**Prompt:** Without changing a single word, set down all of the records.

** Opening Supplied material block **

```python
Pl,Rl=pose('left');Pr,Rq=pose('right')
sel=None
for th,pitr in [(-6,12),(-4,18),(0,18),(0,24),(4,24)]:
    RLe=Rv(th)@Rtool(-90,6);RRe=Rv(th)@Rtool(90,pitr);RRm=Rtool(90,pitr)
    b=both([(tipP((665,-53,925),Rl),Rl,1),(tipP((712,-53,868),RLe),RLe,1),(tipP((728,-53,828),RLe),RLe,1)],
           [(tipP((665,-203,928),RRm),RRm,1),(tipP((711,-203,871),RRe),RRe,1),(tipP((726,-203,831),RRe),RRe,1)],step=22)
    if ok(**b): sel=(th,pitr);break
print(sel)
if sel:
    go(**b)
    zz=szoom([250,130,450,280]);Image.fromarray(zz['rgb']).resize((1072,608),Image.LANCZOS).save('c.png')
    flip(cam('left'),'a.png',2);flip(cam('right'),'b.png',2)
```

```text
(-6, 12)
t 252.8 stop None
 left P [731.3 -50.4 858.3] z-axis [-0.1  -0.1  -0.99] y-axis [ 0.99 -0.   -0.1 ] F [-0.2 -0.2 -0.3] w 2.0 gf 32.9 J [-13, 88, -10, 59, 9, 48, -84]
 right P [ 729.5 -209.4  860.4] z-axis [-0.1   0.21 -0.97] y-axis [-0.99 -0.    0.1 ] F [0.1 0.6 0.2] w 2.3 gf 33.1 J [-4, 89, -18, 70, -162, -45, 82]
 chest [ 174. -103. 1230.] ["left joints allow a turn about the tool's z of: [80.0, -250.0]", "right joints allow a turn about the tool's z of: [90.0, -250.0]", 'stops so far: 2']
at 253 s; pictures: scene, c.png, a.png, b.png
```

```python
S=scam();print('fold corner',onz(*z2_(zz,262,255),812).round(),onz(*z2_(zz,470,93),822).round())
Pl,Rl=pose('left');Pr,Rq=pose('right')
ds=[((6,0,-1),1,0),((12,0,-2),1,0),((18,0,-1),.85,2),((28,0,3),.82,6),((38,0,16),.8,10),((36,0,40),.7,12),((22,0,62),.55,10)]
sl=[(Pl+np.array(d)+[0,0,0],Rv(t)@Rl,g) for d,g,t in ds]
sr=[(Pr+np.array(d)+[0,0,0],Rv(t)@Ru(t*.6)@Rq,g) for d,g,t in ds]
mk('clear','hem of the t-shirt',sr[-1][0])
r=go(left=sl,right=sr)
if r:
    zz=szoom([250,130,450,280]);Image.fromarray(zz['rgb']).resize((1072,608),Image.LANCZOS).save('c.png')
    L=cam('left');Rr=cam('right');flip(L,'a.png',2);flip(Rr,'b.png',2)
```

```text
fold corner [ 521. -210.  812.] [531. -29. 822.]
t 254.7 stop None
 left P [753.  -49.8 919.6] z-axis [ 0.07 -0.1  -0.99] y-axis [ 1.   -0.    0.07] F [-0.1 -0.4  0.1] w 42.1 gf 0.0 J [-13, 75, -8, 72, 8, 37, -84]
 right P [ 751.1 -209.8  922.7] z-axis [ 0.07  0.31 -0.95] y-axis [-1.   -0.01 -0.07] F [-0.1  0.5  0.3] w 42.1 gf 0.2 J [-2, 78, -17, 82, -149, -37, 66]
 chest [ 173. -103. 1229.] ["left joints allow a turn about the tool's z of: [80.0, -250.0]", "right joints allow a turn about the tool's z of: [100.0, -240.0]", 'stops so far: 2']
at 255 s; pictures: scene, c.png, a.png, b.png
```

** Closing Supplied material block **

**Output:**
```python
Pl,Rl=pose('left');Pr,Rq=pose('right')
sel=None
for th,pitr in [(-6,12),(-4,18),(0,18),(0,24),(4,24)]:
    RLe=Rv(th)@Rtool(-90,6);RRe=Rv(th)@Rtool(90,pitr);RRm=Rtool(90,pitr)
    b=both([(tipP((665,-53,925),Rl),Rl,1),(tipP((712,-53,868),RLe),RLe,1),(tipP((728,-53,828),RLe),RLe,1)],
           [(tipP((665,-203,928),RRm),RRm,1),(tipP((711,-203,871),RRe),RRe,1),(tipP((726,-203,831),RRe),RRe,1)],step=22)
    if ok(**b): sel=(th,pitr);break
print(sel)
if sel:
    go(**b)
    zz=szoom([250,130,450,280]);Image.fromarray(zz['rgb']).resize((1072,608),Image.LANCZOS).save('c.png')
    flip(cam('left'),'a.png',2);flip(cam('right'),'b.png',2)
```

```text
(-6, 12)
t 252.8 stop None
 left P [731.3 -50.4 858.3] z-axis [-0.1  -0.1  -0.99] y-axis [ 0.99 -0.   -0.1 ] F [-0.2 -0.2 -0.3] w 2.0 gf 32.9 J [-13, 88, -10, 59, 9, 48, -84]
 right P [ 729.5 -209.4  860.4] z-axis [-0.1   0.21 -0.97] y-axis [-0.99 -0.    0.1 ] F [0.1 0.6 0.2] w 2.3 gf 33.1 J [-4, 89, -18, 70, -162, -45, 82]
 chest [ 174. -103. 1230.] ["left joints allow a turn about the tool's z of: [80.0, -250.0]", "right joints allow a turn about the tool's z of: [90.0, -250.0]", 'stops so far: 2']
at 253 s; pictures: scene, c.png, a.png, b.png
```

```python
S=scam();print('fold corner',onz(*z2_(zz,262,255),812).round(),onz(*z2_(zz,470,93),822).round())
Pl,Rl=pose('left');Pr,Rq=pose('right')
ds=[((6,0,-1),1,0),((12,0,-2),1,0),((18,0,-1),.85,2),((28,0,3),.82,6),((38,0,16),.8,10),((36,0,40),.7,12),((22,0,62),.55,10)]
sl=[(Pl+np.array(d)+[0,0,0],Rv(t)@Rl,g) for d,g,t in ds]
sr=[(Pr+np.array(d)+[0,0,0],Rv(t)@Ru(t*.6)@Rq,g) for d,g,t in ds]
mk('clear','hem of the t-shirt',sr[-1][0])
r=go(left=sl,right=sr)
if r:
    zz=szoom([250,130,450,280]);Image.fromarray(zz['rgb']).resize((1072,608),Image.LANCZOS).save('c.png')
    L=cam('left');Rr=cam('right');flip(L,'a.png',2);flip(Rr,'b.png',2)
```

```text
fold corner [ 521. -210.  812.] [531. -29. 822.]
t 254.7 stop None
 left P [753.  -49.8 919.6] z-axis [ 0.07 -0.1  -0.99] y-axis [ 1.   -0.    0.07] F [-0.1 -0.4  0.1] w 42.1 gf 0.0 J [-13, 75, -8, 72, 8, 37, -84]
 right P [ 751.1 -209.8  922.7] z-axis [ 0.07  0.31 -0.95] y-axis [-1.   -0.01 -0.07] F [-0.1  0.5  0.3] w 42.1 gf 0.2 J [-2, 78, -17, 82, -149, -37, 66]
 chest [ 173. -103. 1229.] ["left joints allow a turn about the tool's z of: [80.0, -250.0]", "right joints allow a turn about the tool's z of: [100.0, -240.0]", 'stops so far: 2']
at 255 s; pictures: scene, c.png, a.png, b.png
```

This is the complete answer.